A description of the process she uses in developing her designs can be found on her website, www.pamelatopham.com, where she notes that she starts with detailed color pencil drawings, photographs and multiple site visits before dipping into her store of yarns in varied textures and hues for the final product.

Not all of Ms. Topham’s tapestries are of East End landscapes. Trips over the years with her daughter to a dozen national parks have inspired depictions of more spectacular terrain. She has also created a huge, six-by-six-foot tapestry that hung for 10 years at the Yale Club in New York and she was commissioned by McGraw Hill to create a series of tapestries for their offices and headquarters. In addition, Ms. Topham has a number of private collectors, some of whom have become her friends.

Ms. Topham observed that her work with the master weaver she calls her mentor, Archie Brennan, and his wife, who is also a master weaver, has become increasingly important as she continues to try new things. Known internationally, according to Ms. Topham, the couple conduct workshops for skilled weavers at their Inwood studio, helping with problems and connecting weavers to a network that gives them access to information and opportunities.

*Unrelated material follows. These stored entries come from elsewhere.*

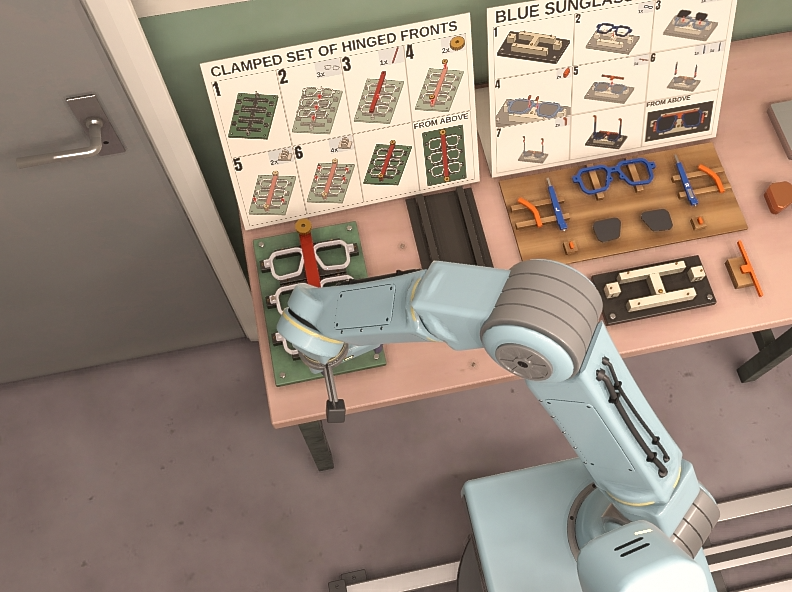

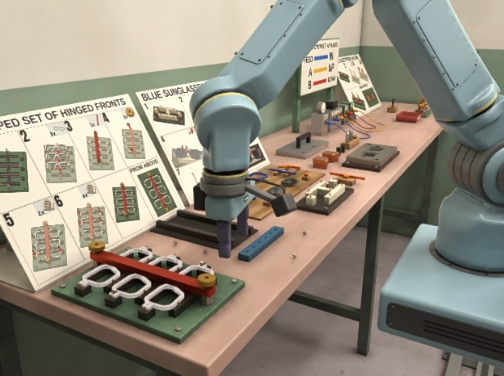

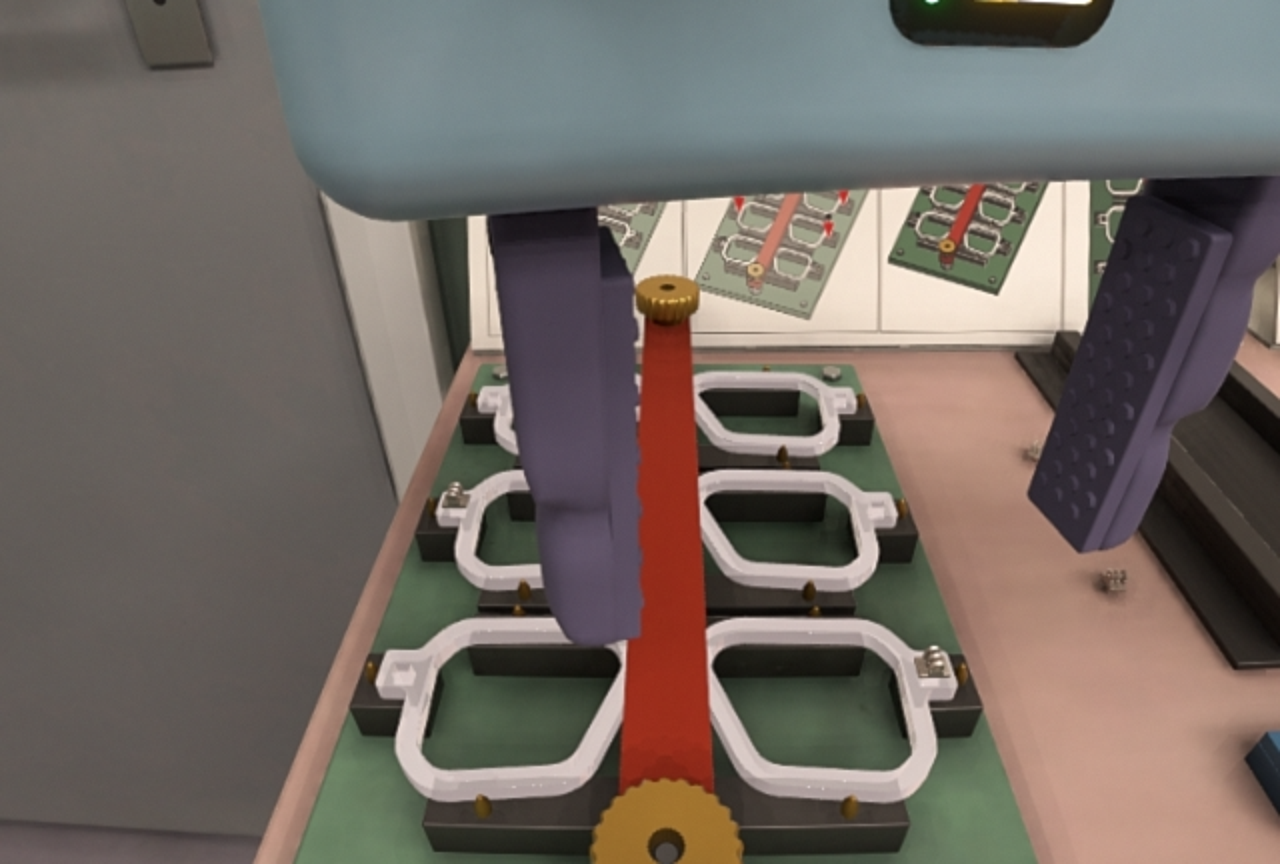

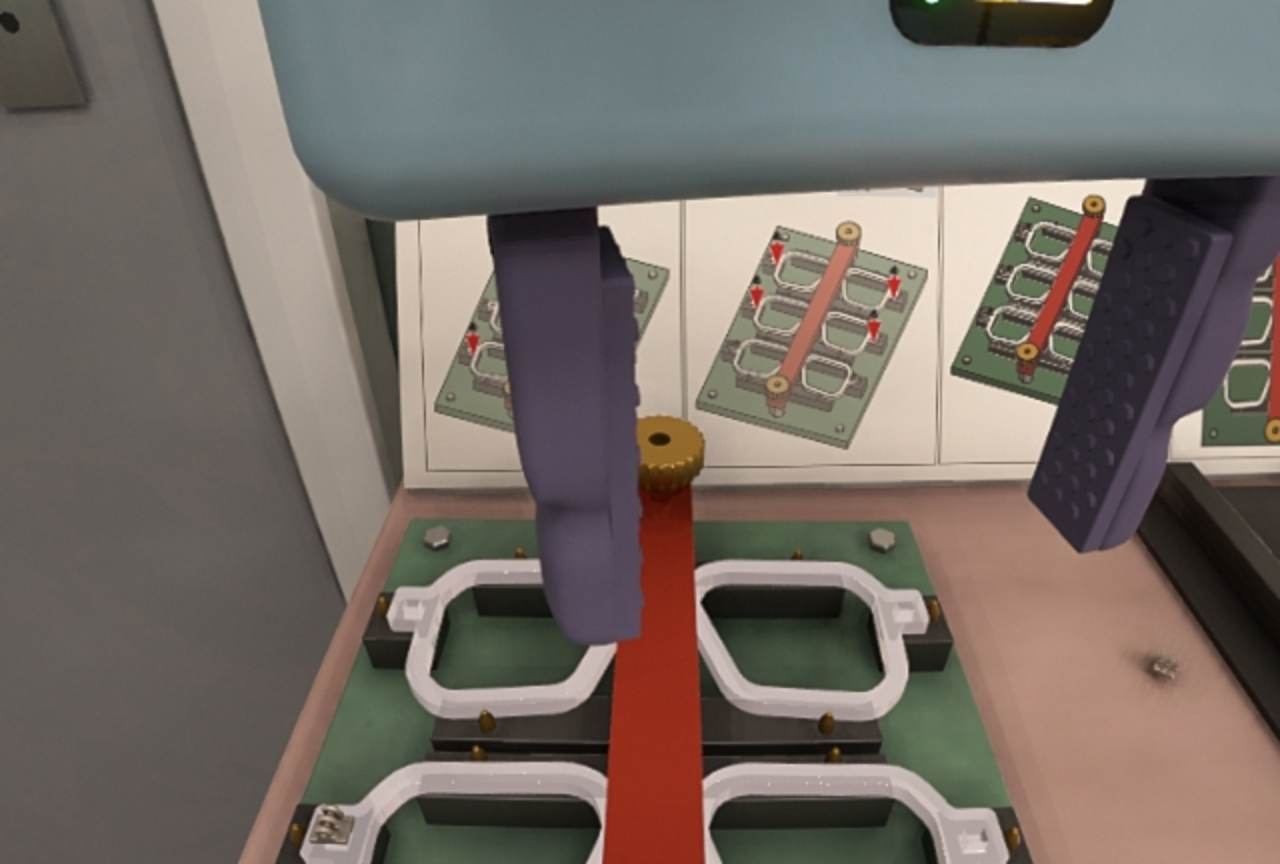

Ms. Topham credits that connection for taking her down some new creative paths. She recently completed her first historic landscape, for example, based on an 1830 etching of the Hudson River. She has also been experimenting with different weaving techniques and some innovative frames, one of which allows her to work in two layers.

Currently she is past the point of no return on a tapestry inspired by a trip to Rocky Mountain National Park that is turning out to be more difficult than she had anticipated.

“But challenges are good,” she laughed—expressing a delight in the difficult that Ms. Perez surely shares.